C'est quoi une bonne qualité du sommeil ?
[Valentin] C'est un sommeil qui va être entre 6h30 et 8h30 en fonction des différences interindividuelles et qui va être le moins entrecoupé possible. C'est un sommeil qui fait que la journée, on ne va pas avoir des gros coups de pompe à 14h, on ne va pas avoir besoin de faire la sieste à 14h et on ne va pas se mettre à bailler à des heures incongrues. Certains peuvent dire “je n'ai pas besoin de 6h de sommeil, et puis je me porte très bien”. Cette culture de la privation de sommeil, c'est quelque chose que je combats. J'invite tous les dirigeants, tous ceux qui peuvent être dans la salle à venir discuter avec moi après, s'ils sont persuadés qu'ils n'ont besoin que de 4 heures pour dormir. En fait, cette dette de sommeil chronique va engendrer forcément des problématiques, à un moment donné ou un autre. Et donc, dormir moins de 4 heures ou dormir 4 heures, je pense que c'est simplement, en fait, des légendes.
Si on fait le lien avec “C’est quoi le travail”, mieux gérer son sommeil ça permet quoi ?
[Valentin] C’est prendre le temps pour soi, pour sa santé, c'est ce qui va permettre aussi d’être plus performant.

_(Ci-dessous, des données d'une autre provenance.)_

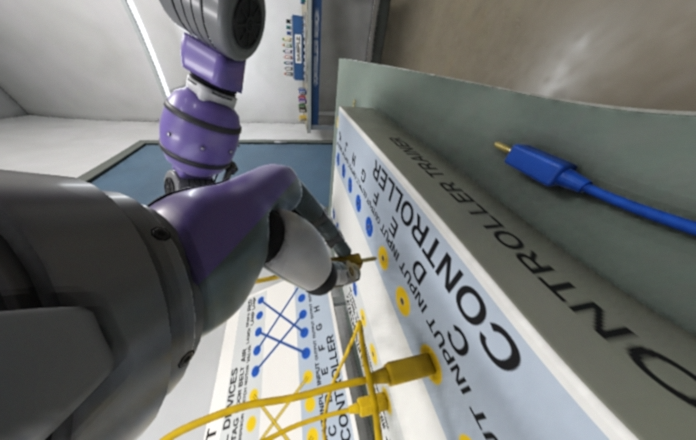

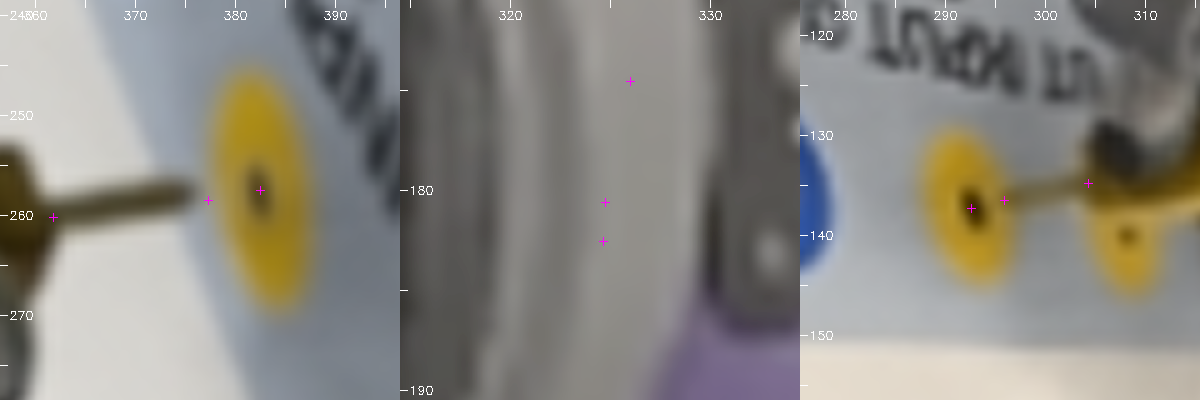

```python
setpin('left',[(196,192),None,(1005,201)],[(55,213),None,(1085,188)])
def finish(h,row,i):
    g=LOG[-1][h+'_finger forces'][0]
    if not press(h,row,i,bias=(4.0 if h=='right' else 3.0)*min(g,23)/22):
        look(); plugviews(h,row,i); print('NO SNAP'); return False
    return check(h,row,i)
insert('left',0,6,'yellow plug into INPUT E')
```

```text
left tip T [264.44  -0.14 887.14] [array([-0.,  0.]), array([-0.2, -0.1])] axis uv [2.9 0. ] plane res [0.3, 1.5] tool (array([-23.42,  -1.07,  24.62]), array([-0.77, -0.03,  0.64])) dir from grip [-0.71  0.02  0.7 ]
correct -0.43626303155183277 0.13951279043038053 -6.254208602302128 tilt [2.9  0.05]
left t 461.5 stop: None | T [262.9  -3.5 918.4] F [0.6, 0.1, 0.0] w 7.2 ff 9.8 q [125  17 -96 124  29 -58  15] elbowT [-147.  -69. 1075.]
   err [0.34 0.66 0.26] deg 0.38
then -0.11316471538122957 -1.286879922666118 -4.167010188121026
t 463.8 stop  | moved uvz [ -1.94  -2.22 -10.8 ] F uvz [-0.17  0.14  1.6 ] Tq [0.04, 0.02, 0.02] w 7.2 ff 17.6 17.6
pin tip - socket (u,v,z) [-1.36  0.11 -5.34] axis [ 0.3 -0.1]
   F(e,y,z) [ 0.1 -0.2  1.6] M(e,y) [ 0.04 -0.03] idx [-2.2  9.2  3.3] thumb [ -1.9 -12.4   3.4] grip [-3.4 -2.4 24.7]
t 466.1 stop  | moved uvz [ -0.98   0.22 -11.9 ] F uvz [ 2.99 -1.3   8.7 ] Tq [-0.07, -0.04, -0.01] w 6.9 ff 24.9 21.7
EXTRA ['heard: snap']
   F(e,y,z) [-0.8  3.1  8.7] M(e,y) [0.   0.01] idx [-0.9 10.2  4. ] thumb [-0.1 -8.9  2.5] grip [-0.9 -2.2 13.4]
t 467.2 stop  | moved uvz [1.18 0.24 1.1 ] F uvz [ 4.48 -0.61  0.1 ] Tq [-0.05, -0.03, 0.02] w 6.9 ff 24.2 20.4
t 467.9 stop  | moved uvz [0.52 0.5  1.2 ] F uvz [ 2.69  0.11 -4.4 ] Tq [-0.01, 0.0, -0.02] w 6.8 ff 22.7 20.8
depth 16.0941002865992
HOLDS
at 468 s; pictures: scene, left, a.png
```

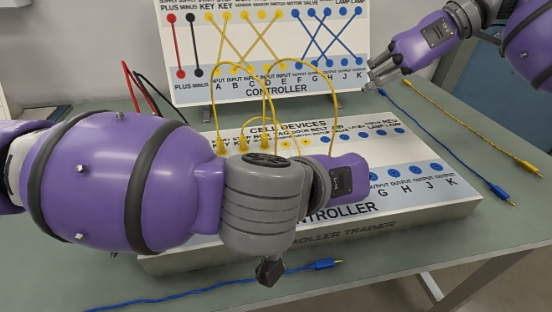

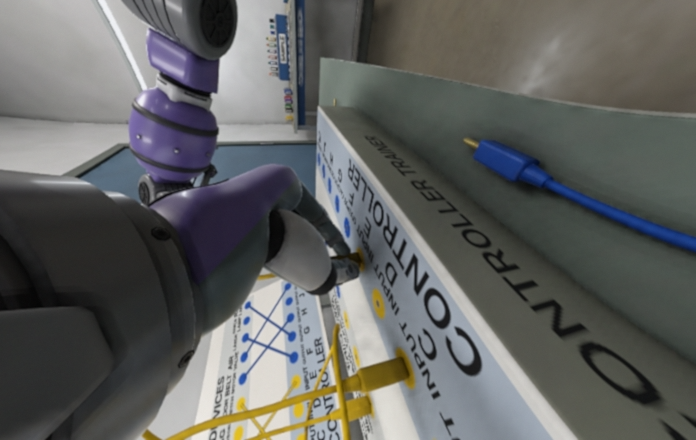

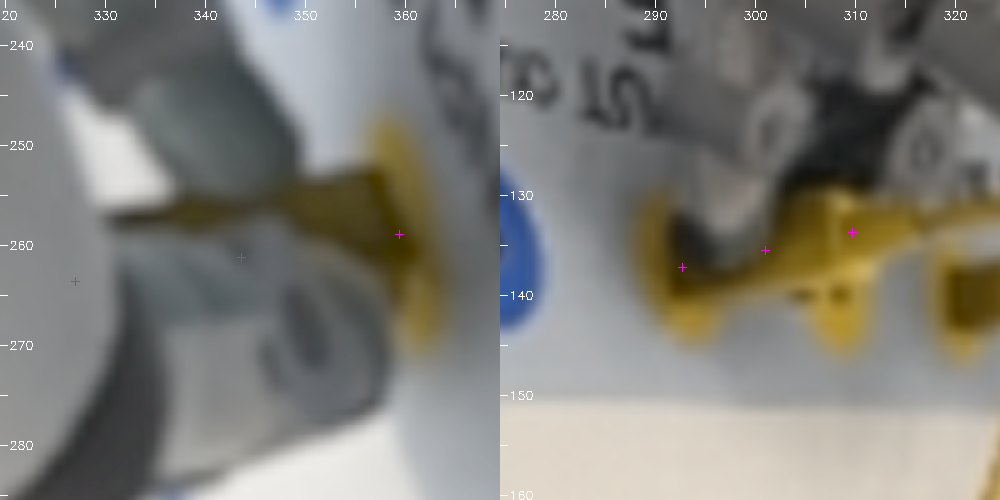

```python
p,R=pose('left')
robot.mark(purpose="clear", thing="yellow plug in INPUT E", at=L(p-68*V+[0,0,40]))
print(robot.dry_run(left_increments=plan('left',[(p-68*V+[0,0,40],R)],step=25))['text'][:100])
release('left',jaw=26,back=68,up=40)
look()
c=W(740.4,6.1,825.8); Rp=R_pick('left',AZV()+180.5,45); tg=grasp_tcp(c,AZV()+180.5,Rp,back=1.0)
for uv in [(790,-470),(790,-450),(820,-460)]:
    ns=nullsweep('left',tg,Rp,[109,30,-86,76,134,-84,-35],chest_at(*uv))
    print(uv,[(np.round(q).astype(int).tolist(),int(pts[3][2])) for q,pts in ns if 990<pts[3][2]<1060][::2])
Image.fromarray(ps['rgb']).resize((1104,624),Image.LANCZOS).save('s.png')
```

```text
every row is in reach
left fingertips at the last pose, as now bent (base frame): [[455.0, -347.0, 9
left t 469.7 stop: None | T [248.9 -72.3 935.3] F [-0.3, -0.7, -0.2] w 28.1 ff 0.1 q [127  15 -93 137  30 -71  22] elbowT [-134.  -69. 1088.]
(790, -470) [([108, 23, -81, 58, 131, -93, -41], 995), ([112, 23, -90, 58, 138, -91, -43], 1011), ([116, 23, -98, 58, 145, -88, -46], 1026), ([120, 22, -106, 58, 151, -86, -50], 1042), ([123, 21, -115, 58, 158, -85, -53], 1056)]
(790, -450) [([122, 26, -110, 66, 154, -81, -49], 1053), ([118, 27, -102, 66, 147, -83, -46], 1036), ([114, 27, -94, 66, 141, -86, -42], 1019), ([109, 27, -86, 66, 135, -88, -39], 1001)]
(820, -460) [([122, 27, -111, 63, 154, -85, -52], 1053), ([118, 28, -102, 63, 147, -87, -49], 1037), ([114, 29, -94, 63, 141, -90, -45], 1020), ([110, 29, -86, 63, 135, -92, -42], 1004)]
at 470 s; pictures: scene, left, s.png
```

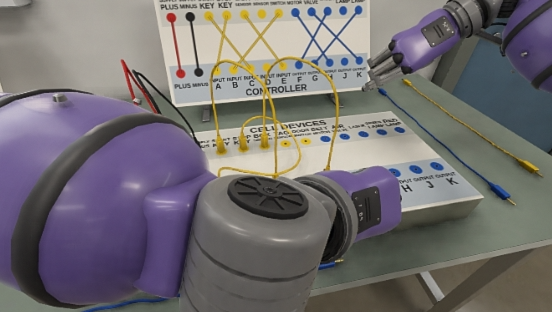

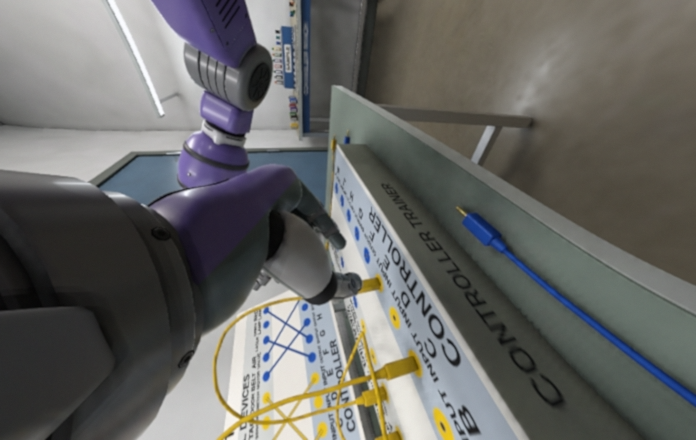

Finalement, le manque de sommeil va engendrer quand même des problématiques et les comprendre c’est agir pour les éviter. Le manque d'activité physique va engendrer des problématiques de somnolence la journée qui vont engendrer finalement problématiques de temps et ne pas prendre ce temps pour soi et son sommeil, c'est finalement poser des soucis dans son travail quotidien. Ça peut parfois termineren burn-out. Il y a des études en Occitanie qui montrent que sur un certain groupe de dirigeants d'entreprise, plus de 50% ont souffert de burn-out ou souffrent de burn-out. Sur à peu près 2000 interrogés sur une étude IFOP, il y en avait plus de 27% qui avaient pensés au suicide. C'est quand même des choses qui alertent énormément, je trouve.
Tu as dû entendre “Mon travail, c'est ma vie.” Qu'est-ce qu'on peut dire à ces personnes qui s'oublient finalement ?
[Valentin] Avant, les dirigeants d'entreprise, c'était” je ne fais que travailler”. Après, on est passé à “je travaille et je prends du temps pour la famille”. Donc, c'est passé à “je vais prendre du temps sur mon sommeil et mon activité physique pour pouvoir être au travail et être avec la famille”. Maintenant, l'idée, ça va être de trouver un moyen de mettre un peu d'activité physique dans son quotidien pour essayer de prendre soin de soi.
Quand je dis activité physique, attention, je ne parle pas de sport. Quand je vous dis de faire de l'activité physique, ça veut dire... marcher un petit peu, faire un peu de vélo, aller chercher votre pain comme vous pouvez à pied ou à vélo, mettez un peu d'activité physique, prenez des escaliers au lieu de prendre l'ascenseur, des choses un peu basiques, mais qui vont mettre un peu plus votre corps en activité, qui va permettre de faire fonctionner votre cœur, vos muscles, et donc de créer tout ce qu'il faut pour pouvoir être en bonne santé.
Qu'est-ce qui fait qu'il y a un écart entre ce que tu viens de nous rappeler et le fait de passer à la mise en place très concrète d'un plan d'action, d'une discipline ?
[Valentin] Ce qui crée cet écart, c'est qu'en fait, je pense qu'il faut être accompagné et de comprendre ce qui fonctionne quand on se met en activité physique, ce que ça crée chez nous. les bénéfices que ça engendre, c'est ce qui permet, je pense, derrière, de réussir à créer une discipline ou une routine.